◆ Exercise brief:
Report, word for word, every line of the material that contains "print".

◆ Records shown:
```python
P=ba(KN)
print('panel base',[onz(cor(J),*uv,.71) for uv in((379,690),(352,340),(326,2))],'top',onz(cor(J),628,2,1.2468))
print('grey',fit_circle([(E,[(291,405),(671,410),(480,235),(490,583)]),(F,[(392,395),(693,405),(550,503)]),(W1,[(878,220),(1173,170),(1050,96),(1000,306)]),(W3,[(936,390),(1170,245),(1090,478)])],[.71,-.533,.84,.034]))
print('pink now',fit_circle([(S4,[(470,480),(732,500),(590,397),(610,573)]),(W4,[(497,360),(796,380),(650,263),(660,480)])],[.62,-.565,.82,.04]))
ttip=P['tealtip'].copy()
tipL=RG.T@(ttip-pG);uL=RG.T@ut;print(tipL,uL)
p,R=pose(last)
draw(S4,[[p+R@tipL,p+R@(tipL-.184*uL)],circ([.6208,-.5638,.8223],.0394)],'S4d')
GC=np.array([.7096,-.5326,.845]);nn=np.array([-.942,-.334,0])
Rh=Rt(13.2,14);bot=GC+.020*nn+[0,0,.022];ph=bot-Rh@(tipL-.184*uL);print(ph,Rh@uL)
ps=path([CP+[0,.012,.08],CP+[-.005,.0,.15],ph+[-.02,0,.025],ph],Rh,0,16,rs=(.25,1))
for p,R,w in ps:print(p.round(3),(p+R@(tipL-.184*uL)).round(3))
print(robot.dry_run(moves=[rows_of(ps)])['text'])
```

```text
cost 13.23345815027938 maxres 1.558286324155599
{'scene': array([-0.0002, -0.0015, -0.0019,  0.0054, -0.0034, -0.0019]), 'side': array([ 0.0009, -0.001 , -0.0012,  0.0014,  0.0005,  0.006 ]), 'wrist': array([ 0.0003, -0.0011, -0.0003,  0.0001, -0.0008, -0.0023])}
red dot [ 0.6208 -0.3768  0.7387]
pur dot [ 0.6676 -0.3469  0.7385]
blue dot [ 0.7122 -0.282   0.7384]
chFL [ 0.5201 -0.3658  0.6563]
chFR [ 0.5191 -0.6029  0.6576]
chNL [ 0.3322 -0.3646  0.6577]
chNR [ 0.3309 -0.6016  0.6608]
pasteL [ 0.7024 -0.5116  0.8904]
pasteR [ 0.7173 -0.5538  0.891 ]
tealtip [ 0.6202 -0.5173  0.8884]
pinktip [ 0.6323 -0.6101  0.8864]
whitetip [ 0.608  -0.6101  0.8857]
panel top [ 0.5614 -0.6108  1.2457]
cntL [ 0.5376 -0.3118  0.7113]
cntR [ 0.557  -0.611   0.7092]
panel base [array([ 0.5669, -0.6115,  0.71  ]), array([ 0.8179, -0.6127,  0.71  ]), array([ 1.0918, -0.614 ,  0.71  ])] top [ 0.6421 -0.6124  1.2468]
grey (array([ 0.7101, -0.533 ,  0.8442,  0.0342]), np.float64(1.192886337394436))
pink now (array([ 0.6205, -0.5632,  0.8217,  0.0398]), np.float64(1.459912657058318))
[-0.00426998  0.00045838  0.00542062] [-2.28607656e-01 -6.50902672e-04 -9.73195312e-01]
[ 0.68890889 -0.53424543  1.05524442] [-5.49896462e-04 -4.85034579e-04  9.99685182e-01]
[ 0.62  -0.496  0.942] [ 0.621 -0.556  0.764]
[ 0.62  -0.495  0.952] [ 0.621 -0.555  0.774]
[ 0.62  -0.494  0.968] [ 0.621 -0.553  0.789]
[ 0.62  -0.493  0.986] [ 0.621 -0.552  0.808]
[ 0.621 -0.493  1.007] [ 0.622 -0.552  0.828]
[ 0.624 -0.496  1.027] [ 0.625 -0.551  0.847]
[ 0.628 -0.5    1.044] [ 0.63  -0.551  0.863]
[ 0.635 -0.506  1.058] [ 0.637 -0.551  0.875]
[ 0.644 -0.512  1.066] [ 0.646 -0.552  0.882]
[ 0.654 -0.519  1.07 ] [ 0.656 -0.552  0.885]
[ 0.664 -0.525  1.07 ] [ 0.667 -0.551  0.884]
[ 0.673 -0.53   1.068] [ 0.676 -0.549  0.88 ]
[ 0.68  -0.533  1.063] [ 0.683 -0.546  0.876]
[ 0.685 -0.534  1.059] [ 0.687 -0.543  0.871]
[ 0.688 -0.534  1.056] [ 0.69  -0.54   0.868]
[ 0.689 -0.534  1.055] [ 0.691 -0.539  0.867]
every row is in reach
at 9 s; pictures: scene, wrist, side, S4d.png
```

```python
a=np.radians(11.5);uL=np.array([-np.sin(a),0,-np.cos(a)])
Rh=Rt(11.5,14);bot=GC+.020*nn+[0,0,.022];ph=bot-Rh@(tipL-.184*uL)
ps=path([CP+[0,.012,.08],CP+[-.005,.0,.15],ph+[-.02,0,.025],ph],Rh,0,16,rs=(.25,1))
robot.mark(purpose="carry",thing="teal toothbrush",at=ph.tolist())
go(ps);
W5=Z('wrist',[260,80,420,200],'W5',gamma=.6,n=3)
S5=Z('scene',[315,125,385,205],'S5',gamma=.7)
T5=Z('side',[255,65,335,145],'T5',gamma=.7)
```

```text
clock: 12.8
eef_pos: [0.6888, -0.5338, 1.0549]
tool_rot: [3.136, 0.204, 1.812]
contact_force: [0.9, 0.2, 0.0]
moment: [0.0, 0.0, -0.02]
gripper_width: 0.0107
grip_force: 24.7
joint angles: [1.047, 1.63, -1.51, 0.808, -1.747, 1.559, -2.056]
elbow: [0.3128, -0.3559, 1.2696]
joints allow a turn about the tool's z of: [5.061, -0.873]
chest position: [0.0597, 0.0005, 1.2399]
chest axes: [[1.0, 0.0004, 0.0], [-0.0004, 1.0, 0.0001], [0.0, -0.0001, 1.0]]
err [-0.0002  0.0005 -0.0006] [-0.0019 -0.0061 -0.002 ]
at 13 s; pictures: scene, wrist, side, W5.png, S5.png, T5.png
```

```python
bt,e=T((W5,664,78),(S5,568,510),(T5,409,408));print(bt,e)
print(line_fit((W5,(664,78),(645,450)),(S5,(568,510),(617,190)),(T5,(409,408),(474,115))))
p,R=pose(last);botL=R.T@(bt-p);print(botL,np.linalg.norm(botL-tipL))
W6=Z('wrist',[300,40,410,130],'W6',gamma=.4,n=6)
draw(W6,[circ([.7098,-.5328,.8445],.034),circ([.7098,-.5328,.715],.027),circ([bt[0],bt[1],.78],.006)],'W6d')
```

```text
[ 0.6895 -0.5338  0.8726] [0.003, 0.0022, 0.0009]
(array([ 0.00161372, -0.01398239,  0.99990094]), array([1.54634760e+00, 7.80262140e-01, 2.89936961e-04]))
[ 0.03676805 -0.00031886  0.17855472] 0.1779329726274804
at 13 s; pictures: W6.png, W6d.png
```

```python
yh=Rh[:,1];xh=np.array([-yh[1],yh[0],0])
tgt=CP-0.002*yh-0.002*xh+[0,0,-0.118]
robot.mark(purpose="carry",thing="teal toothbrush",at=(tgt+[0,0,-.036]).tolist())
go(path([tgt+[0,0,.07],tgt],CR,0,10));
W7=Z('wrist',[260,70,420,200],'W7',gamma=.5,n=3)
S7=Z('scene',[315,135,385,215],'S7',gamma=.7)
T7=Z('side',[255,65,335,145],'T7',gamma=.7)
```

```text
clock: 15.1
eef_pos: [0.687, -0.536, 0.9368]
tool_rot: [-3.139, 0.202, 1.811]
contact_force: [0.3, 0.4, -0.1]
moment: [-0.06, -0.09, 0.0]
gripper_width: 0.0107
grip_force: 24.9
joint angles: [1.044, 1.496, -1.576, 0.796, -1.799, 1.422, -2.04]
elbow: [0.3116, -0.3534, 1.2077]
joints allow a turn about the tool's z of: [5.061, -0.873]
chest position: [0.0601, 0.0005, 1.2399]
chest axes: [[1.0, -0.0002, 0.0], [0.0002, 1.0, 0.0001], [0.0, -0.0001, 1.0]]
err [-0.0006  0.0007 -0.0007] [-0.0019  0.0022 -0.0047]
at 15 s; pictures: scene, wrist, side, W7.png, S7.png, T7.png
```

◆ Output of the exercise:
print('panel base',[onz(cor(J),*uv,.71) for uv in((379,690),(352,340),(326,2))],'top',onz(cor(J),628,2,1.2468))
print('grey',fit_circle([(E,[(291,405),(671,410),(480,235),(490,583)]),(F,[(392,395),(693,405),(550,503)]),(W1,[(878,220),(1173,170),(1050,96),(1000,306)]),(W3,[(936,390),(1170,245),(1090,478)])],[.71,-.533,.84,.034]))
print('pink now',fit_circle([(S4,[(470,480),(732,500),(590,397),(610,573)]),(W4,[(497,360),(796,380),(650,263),(660,480)])],[.62,-.565,.82,.04]))
tipL=RG.T@(ttip-pG);uL=RG.T@ut;print(tipL,uL)
Rh=Rt(13.2,14);bot=GC+.020*nn+[0,0,.022];ph=bot-Rh@(tipL-.184*uL);print(ph,Rh@uL)
for p,R,w in ps:print(p.round(3),(p+R@(tipL-.184*uL)).round(3))
print(robot.dry_run(moves=[rows_of(ps)])['text'])
bt,e=T((W5,664,78),(S5,568,510),(T5,409,408));print(bt,e)
print(line_fit((W5,(664,78),(645,450)),(S5,(568,510),(617,190)),(T5,(409,408),(474,115))))
p,R=pose(last);botL=R.T@(bt-p);print(botL,np.linalg.norm(botL-tipL))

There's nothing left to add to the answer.